Mahnaktion für Flüchtlinge Für fünf Minuten eingesperrt im Schlepper-LKW
Wie sich Flucht anfühlt? Eine Aktion in Bochum hat das Freiwillige spüren lassen. Sie wurden mit 70 anderen in einen LKW gepfercht. Auch unser Reporter Sebastian Auer hat sich einschließen lassen.
Grausam, elendig, unvorstellbar. Die Reaktionen auf 71 Flüchtlinge, die vergangene Woche in einem Kühllastwagen auf der österreichischen Autobahn erstickt sind, waren einstimmig. Aber so unvorstellbar muss das Schicksal der Flüchtlinge gar nicht sein. Zusammen mit Künstlern vom Schauspielhaus Bochum hat Spediteur Gerard Graf die Fluchtbedingungen mit einer Aktion am Dienstag erlebbar gemacht.

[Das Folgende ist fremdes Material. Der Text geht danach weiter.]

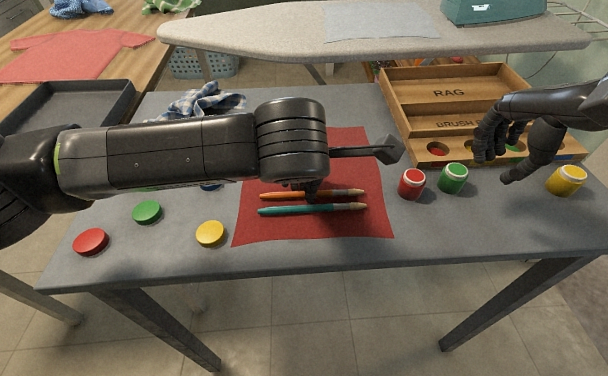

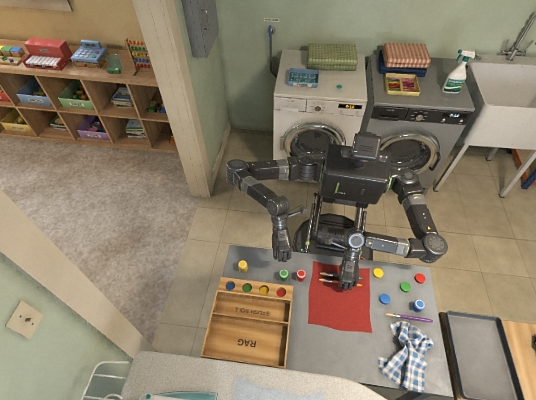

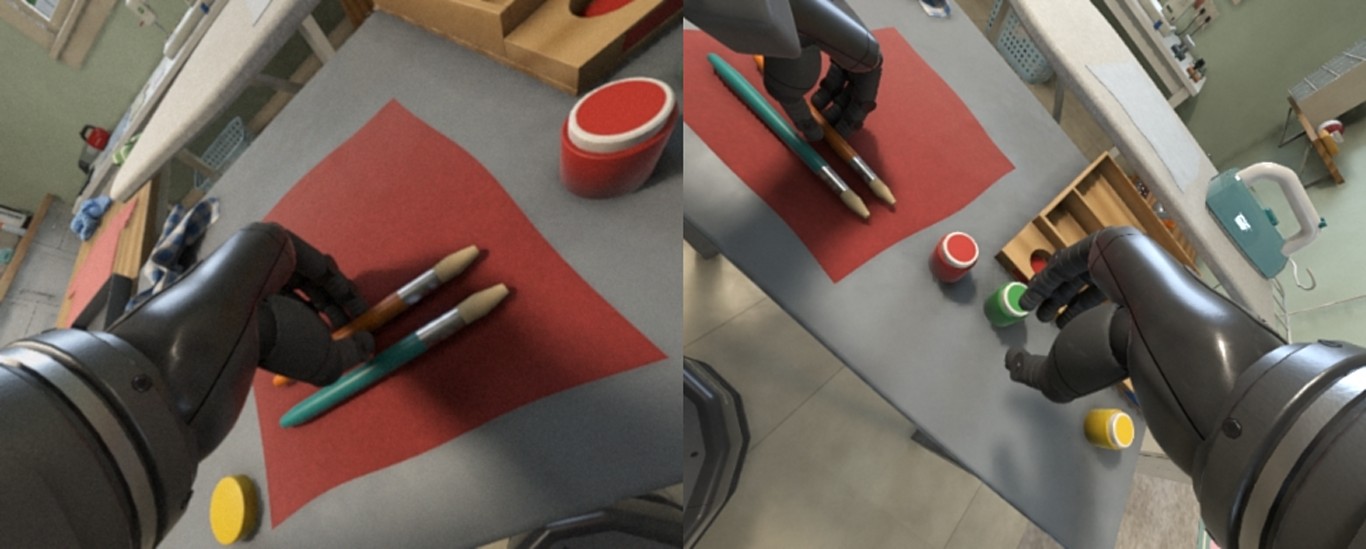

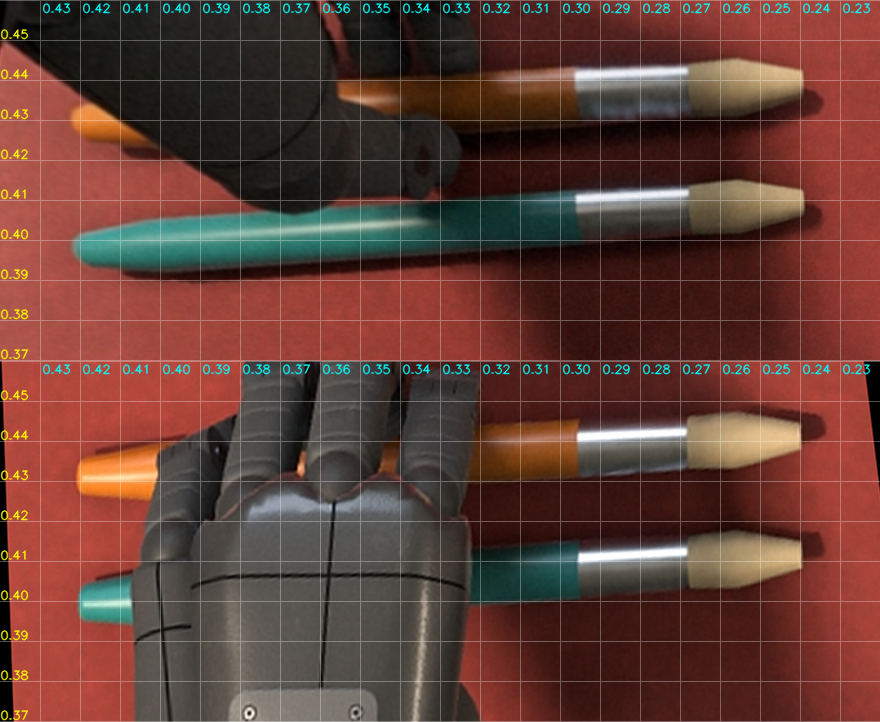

Sechs Meter lang, zweieinhalb Meter breit - in seinem Fuhrpark hat Spediteur Graf viele LKWs, die baugleich mit dem der toten Flüchtlinge sind. Eigentlich transportiert er damit täglich Waren, am Dienstagabend stellte er einen der Wagen auf den Platz vor dem Bochumer Schauspielhaus. Wer den Mut hatte, konnte sich wie unser Reporter Sebastian Auer zusammen mit 70 anderen Menschen einsperren lassen.
"Ich stand relativ weit hinten in der Ladefläche. Da war es schon ziemlich dunkel, obwohl vorne an der Laderampe die Tür noch gar nicht zu war. Ab dem Moment dauerte es dann nur ganz wenige Augenblicke bis es sehr warm wurde. Du fingst an zu schwitzen und es wurde richtig, richtig stickig."
Sebastian Auer
Mit ihm zusammen haben sich 200 Interessierte die Aktion angesehen, schätzt Sebastian. Auch Vanessa wollte die Fluchtbedingungen besser verstehen. Im Laster war ihr war vor allem die Nähe zu fremden Menschen unangenehm: "Das war sehr beängstigend, dass man mit so vielen fremden Menschen auf so engstem Raum ist. Man hört sie, man fühlt sie, man spürt sie, man riecht sie..."
Nach fünf Minuten öffneten sich die Türen wieder, die während der Aktion eigentlich nie vollständig geschlossen wurden. Für Sebastian Auer reichte aber schon das: "Ich muss ehrlich sagen, ich hätte nicht gedacht, dass die Luft in so einem LKW so schnell verbraucht ist. Ich kann mir immer noch nicht vorstellen, wie Menschen auf ihrer Flucht da stundenlang drin sind."
Die provokante Aktion löste im Vorfeld einige Proteste aus. Den Vorwurf der Pitetätlosigkeit der Performance kann Sebastian Auer im Nachhinein aber nicht verstehen.
"Der Veranstalter hat die richtigen Worte gefunden. Auf dem Platz lagen auch Rosen ausgebreitet, die nochmal an die Opfer vor einer Woche erinnerten. Es war auf jeden Fall eine richtig krasse Aktion. Aber so etwas braucht es vielleicht auch einfach, damit man realisiert, was da eigentlich jeden Tag passiert und wie groß die Not ist."